Even the ‘world-class’ mobile phone test-and-trace app he boasted would be up-and-running in May, and which is crucial to how we beat this virus, is turning into another fiasco and may not work until the winter.
Hancock’s propensity for U-turns in this crisis is staggering.
He said we didn’t need to wear face masks, now he says we should.
He said we didn’t need to test or quarantine people flying into the UK, even from corona-ravaged countries. Now we’re finally doing it after 20 million have already flown in.
On March 3, as countries like Iran and Italy were being run over by coronavirus, Hancock appeared on GMB and said it was fine for people to still shake hands despite the WHO saying the opposite - and despite, we’ve now learned, the SAGE advisory group stating that very day ministers should not say that. Six days later, Hancock said we shouldn’t shake hands.
He also said there was no problem with mass gatherings like the Cheltenham Festival and football matches going ahead, schools staying open, or people flying abroad.
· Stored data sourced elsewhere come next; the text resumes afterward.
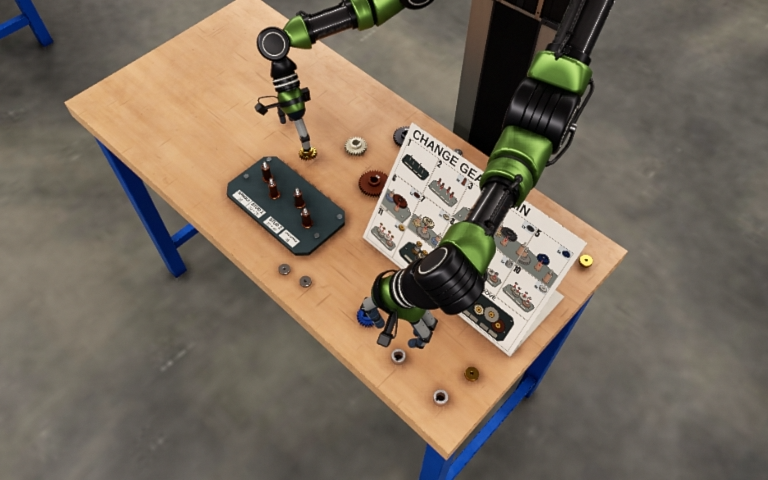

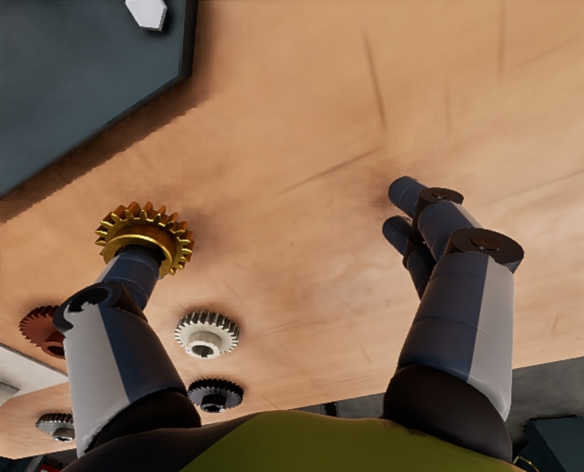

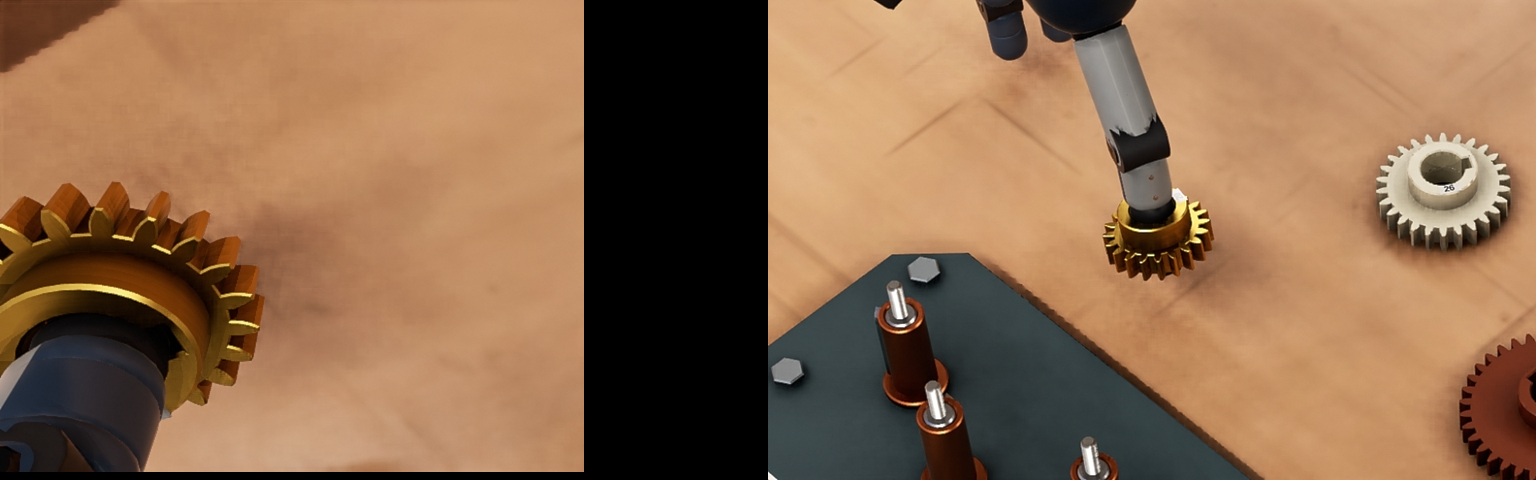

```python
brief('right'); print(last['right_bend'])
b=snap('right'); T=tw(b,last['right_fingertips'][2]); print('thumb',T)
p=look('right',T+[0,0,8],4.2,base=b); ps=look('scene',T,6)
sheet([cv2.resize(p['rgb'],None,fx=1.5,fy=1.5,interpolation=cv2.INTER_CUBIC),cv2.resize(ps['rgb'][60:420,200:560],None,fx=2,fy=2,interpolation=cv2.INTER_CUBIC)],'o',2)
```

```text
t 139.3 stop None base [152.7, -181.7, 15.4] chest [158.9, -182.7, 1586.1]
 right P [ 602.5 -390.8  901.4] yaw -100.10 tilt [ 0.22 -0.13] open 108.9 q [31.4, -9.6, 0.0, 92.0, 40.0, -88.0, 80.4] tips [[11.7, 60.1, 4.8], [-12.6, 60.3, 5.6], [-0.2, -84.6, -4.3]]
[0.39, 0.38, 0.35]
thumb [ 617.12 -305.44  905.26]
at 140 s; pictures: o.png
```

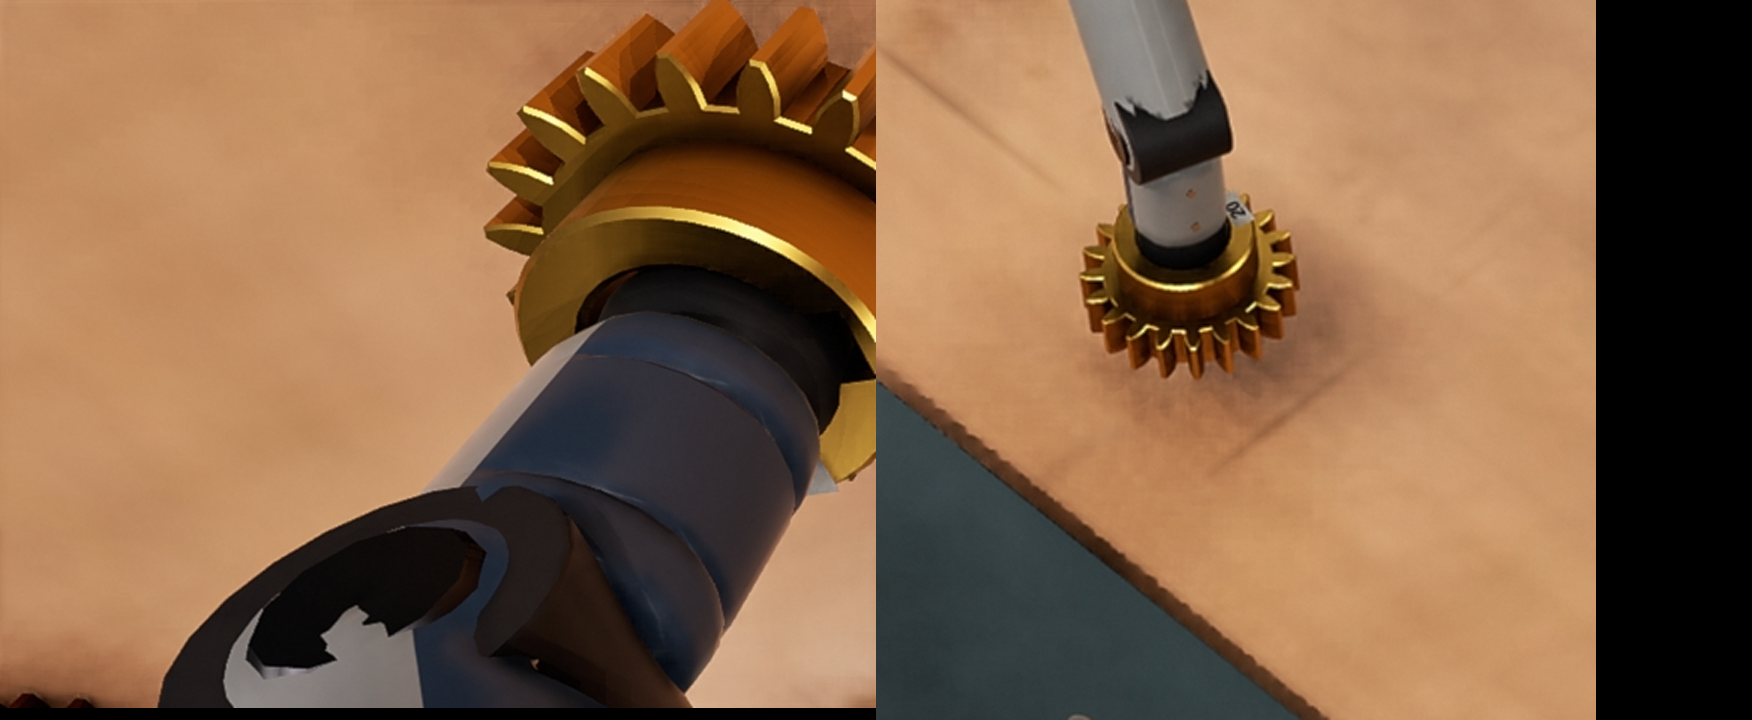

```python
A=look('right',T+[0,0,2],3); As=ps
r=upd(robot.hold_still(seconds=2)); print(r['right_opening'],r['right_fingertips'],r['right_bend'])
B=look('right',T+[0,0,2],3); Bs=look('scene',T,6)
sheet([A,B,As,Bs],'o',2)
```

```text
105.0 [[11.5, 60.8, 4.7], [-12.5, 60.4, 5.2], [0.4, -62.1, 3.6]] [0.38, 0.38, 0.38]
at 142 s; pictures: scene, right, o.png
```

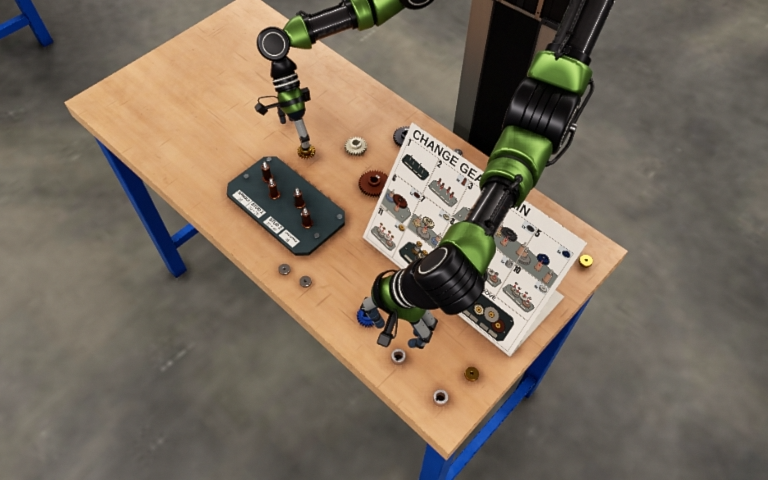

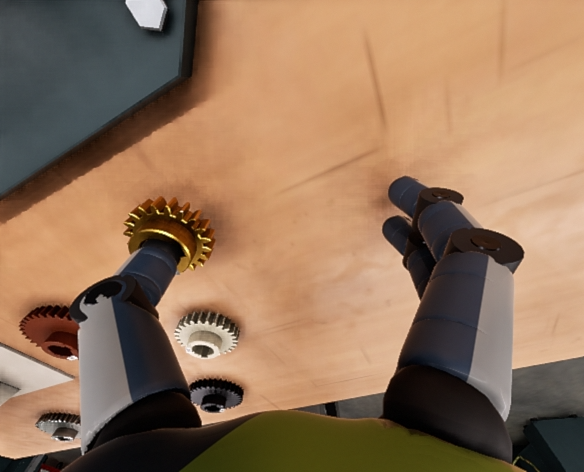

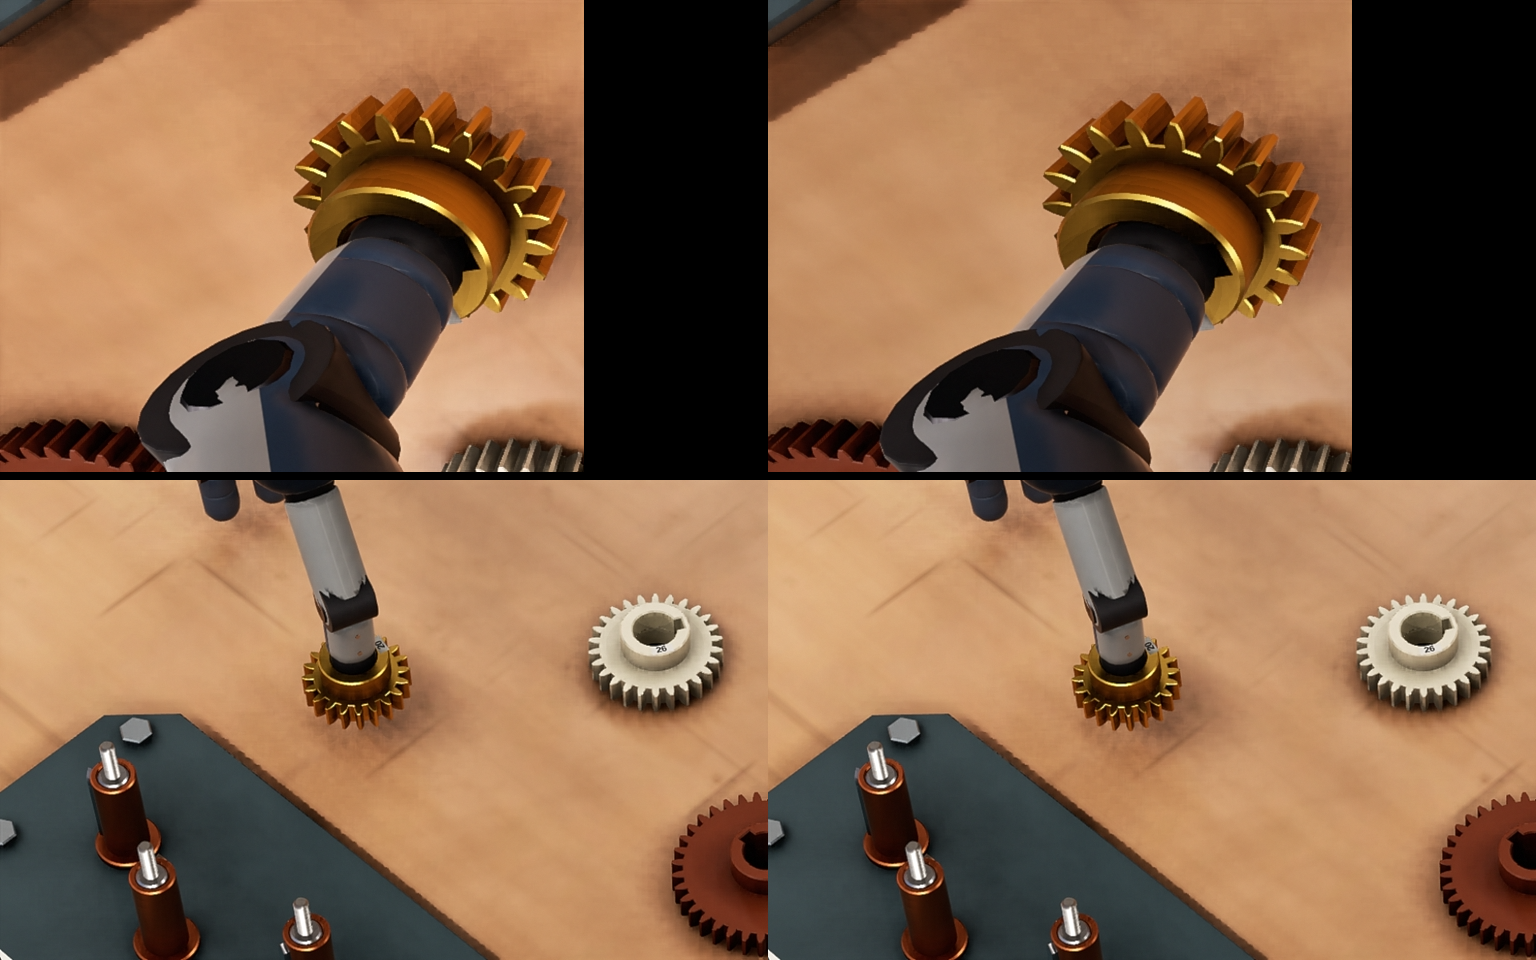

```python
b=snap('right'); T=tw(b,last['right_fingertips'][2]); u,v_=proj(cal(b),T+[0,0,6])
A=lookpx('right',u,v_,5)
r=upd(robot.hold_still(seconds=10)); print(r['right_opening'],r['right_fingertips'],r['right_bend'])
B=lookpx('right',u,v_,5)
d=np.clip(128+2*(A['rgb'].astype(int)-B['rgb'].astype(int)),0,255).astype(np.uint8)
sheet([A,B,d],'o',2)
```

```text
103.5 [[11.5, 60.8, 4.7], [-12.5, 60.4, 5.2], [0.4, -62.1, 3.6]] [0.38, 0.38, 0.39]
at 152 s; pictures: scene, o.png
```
Yet within three weeks, we had banned mass gatherings, shut down schools and stopped people flying abroad.
When Hancock appeared on GMB again on March 23, the day we finally locked down so late experts now believe it cost at least 25,000 lives, he expressed dismay at those ignoring the rules: ‘The number of people not following the advice is incredibly damaging to the effort to stop the spread of the virus.’
Yet there he was yesterday, not following his own advice to stop the spread of the virus.
Hancock had another toe-curling moment before his Commons appearance when he congratulated England footballer Marcus Rashford on forcing the Government to extend free school meals for 1.3 million children over the summer, by calling him ‘Daniel Rashford.’
It may have been an innocent mistake, but it particularly grated coming from a man who had demanded footballers take a pay cut and ‘do their bit’ early in this crisis, whilst refusing to take any pay cut himself.
When one of the footballers he berated did more to help this country than anything he’s done in the past five months, Hancock couldn’t even remember his name.
The job of a Health Secretary in a public health crisis is to be firm, decisive, consistent, reassuring, and save lives.
Matt Hancock has been a dithering, blundering, inconsistent, disingenuous, lying bullsh*tter whose abject failures have made us the laughing stock of the world - only the families grieving all those who’ve unnecessarily died as a result of his terrible mistakes aren’t laughing.
Now we can add ‘horrendous hypocrite’ to the charge sheet.
To be blunt Health Secretary, as I screamed at my TV yesterday: you make me literally sick.